The implications 12 months hence could be significant, for government in underwriting the loans, for banks, if government don’t honour guarantee and for borrowers if repayment falls back to them.
As at today, 20th May 2020 there are 76 accredited lenders offering CoronaVirus Business Interruption Loans, these can be found on the British Business Bank web site.
One curiosity is the absence of Handelsbanken, their catch line ‘A bank that puts customer satisfaction first’ appears a little thin as some of their customers struggle to obtain funds under the CBILS
Many of the accredited lenders will only deal with their own customers and others will only offer facilities if wrapped up in invoice or asset finance. Some have financial restrictions and/or geographical limitations.
Given Handelsbanken operate a branch network, and have a profile far larger than many of the accredited lenders this seems strange.
A local business to Stratford applied yesterday (5th May) to Lloyds for a £50k Business Bounce Back Loan under the scheme which went live on 4th May. The facility was approved and the money was credited to the businesses bank account today, 6th May.
I appreciate the facility is 100% backed by the government, although there are still risks to the lender but I think credit should be given to the Government for this and other Coronavirus Business Interruption Loans. Likewise, in this case, credit to Lloyds for the speed with which the loan was delivered.
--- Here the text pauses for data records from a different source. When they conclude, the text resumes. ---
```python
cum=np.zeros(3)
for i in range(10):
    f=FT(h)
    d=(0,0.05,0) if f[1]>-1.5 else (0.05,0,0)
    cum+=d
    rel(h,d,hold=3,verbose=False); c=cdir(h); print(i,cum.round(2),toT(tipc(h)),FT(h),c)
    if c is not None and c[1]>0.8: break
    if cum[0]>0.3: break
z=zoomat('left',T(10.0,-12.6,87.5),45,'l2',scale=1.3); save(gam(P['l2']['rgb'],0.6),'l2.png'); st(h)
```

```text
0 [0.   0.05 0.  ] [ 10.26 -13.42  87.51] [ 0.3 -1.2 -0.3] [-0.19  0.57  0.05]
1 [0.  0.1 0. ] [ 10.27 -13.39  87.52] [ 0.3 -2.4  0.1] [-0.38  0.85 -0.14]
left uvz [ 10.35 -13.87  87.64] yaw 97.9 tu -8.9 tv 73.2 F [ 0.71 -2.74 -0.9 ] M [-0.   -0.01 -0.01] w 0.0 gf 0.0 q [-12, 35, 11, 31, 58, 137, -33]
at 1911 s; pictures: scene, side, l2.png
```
Its vital the economy is kept going in order for a basic infrastructure to exist as and when we come through this crisis.
Some years I ago I delivered courses to an assortment of bankers and invoice financiers; a key element was entitled ‘The 6 ‘V’s of Fraud Management’, those all important ‘v’s being Verification, Validation, Value, Vision, Variations, Vigilance.
These remain as valid today as they were then and it’s really important that no elements are forgotten during the current crisis.
I’ve seen some loans lately that reflect poorly on the lenders involved as it looks as though any credit policy in force has been, at best, diluted, at worst, ignored.